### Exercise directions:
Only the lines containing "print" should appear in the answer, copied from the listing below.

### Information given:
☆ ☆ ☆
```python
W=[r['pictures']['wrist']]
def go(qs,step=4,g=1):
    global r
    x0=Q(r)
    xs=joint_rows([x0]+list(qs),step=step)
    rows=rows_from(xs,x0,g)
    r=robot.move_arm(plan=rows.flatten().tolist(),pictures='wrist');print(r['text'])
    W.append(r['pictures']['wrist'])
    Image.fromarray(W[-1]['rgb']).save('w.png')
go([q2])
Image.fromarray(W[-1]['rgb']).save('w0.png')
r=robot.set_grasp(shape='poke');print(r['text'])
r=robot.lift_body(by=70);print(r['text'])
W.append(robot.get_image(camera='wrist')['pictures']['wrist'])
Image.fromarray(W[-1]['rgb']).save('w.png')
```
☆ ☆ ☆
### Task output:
    r=robot.move_arm(plan=rows.flatten().tolist(),pictures='wrist');print(r['text'])
r=robot.set_grasp(shape='poke');print(r['text'])
r=robot.lift_body(by=70);print(r['text'])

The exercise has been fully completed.